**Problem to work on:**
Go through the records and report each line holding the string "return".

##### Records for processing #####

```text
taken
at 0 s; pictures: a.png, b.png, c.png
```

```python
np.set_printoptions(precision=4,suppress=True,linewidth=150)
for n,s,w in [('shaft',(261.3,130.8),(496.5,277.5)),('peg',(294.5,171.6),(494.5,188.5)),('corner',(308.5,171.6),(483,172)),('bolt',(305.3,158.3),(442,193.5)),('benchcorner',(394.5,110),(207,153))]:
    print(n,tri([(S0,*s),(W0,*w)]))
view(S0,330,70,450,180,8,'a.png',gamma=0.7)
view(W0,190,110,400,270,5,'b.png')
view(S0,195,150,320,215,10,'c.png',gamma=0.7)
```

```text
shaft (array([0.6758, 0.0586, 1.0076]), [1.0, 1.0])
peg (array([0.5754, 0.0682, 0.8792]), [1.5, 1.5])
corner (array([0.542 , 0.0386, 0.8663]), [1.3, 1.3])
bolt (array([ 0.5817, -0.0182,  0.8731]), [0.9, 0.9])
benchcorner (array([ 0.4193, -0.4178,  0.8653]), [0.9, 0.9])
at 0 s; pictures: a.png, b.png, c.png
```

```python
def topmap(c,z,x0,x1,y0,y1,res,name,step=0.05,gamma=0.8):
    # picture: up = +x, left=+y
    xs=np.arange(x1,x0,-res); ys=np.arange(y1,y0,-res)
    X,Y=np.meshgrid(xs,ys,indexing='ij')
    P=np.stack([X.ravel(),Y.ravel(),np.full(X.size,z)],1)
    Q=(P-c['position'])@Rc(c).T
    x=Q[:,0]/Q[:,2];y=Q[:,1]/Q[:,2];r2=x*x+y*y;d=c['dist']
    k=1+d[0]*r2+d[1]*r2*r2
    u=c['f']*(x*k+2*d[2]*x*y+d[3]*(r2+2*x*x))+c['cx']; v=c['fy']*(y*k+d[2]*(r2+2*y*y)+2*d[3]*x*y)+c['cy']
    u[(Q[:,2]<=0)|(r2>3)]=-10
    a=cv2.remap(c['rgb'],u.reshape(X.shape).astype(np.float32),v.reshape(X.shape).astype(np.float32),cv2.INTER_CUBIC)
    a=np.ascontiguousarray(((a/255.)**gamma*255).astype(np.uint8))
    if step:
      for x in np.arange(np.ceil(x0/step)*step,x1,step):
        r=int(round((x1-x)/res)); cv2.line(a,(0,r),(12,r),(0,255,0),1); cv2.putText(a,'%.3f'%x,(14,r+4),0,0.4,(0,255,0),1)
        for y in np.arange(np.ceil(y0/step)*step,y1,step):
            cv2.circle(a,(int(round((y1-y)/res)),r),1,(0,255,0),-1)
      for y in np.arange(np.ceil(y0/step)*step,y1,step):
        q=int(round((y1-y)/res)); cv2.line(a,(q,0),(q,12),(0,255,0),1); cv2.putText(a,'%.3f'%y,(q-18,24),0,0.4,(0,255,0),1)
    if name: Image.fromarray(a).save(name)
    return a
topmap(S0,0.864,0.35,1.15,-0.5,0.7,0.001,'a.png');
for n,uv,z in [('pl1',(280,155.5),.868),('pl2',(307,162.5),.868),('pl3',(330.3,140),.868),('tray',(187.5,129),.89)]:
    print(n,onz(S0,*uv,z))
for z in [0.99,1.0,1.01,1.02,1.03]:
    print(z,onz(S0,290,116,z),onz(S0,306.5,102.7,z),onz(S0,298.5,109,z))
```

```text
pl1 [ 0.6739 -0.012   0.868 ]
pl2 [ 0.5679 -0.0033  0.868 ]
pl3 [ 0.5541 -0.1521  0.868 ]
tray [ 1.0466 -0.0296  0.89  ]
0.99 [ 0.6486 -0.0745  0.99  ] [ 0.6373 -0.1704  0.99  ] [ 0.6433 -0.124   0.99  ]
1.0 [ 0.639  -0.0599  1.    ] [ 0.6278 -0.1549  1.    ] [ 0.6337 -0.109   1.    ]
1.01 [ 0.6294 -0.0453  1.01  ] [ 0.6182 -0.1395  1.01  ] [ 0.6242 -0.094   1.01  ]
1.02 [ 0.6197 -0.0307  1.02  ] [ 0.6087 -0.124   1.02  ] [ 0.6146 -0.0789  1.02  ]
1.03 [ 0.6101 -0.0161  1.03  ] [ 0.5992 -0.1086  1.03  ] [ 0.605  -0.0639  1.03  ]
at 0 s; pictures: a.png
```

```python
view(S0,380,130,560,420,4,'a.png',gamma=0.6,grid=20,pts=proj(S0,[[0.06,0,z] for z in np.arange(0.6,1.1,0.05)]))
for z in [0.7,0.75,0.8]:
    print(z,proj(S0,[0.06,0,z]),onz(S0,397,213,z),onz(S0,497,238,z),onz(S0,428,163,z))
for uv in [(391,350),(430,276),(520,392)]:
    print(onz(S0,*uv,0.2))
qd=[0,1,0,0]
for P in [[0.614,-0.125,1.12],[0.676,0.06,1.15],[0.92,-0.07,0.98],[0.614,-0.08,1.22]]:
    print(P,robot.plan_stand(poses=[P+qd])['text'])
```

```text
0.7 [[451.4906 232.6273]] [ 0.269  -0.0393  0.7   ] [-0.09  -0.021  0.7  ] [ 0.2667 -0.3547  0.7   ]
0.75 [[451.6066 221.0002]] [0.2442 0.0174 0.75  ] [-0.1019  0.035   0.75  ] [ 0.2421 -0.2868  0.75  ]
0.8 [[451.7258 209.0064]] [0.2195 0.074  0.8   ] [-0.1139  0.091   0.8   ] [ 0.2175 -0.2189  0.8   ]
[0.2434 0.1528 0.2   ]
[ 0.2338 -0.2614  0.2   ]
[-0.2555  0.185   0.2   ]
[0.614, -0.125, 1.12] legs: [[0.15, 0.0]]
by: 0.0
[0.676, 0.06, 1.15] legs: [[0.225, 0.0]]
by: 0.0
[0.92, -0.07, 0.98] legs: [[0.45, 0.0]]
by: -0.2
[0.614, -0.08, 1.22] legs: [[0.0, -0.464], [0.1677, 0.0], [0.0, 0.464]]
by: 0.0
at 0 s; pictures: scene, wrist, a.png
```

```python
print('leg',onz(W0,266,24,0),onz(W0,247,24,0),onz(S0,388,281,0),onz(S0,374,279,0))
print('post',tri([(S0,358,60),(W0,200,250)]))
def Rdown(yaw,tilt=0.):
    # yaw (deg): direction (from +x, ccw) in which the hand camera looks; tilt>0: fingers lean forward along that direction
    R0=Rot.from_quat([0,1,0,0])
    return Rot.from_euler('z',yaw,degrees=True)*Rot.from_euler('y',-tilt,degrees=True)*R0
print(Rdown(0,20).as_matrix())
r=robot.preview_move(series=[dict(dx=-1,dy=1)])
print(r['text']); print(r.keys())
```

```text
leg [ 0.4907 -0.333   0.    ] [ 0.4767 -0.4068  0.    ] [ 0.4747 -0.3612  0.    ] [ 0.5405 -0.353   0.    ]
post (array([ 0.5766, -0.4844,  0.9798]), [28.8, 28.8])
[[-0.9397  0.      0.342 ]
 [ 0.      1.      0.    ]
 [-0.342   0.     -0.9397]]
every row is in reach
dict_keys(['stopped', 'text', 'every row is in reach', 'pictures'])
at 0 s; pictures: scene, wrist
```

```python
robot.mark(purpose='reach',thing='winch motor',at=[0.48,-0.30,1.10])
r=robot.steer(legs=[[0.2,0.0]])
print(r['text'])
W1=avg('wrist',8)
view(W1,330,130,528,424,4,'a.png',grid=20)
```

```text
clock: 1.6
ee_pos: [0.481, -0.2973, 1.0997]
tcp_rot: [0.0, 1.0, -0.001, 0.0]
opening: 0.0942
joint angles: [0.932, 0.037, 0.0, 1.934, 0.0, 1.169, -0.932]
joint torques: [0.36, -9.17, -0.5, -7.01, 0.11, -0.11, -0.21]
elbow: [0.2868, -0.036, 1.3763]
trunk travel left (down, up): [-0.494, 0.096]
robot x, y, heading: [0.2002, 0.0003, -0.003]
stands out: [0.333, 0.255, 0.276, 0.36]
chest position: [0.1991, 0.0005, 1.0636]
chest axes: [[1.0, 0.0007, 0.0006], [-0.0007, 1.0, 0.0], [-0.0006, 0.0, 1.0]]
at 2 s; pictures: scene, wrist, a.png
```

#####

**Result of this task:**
    return a
    return Rot.from_euler('z',yaw,degrees=True)*Rot.from_euler('y',-tilt,degrees=True)*R0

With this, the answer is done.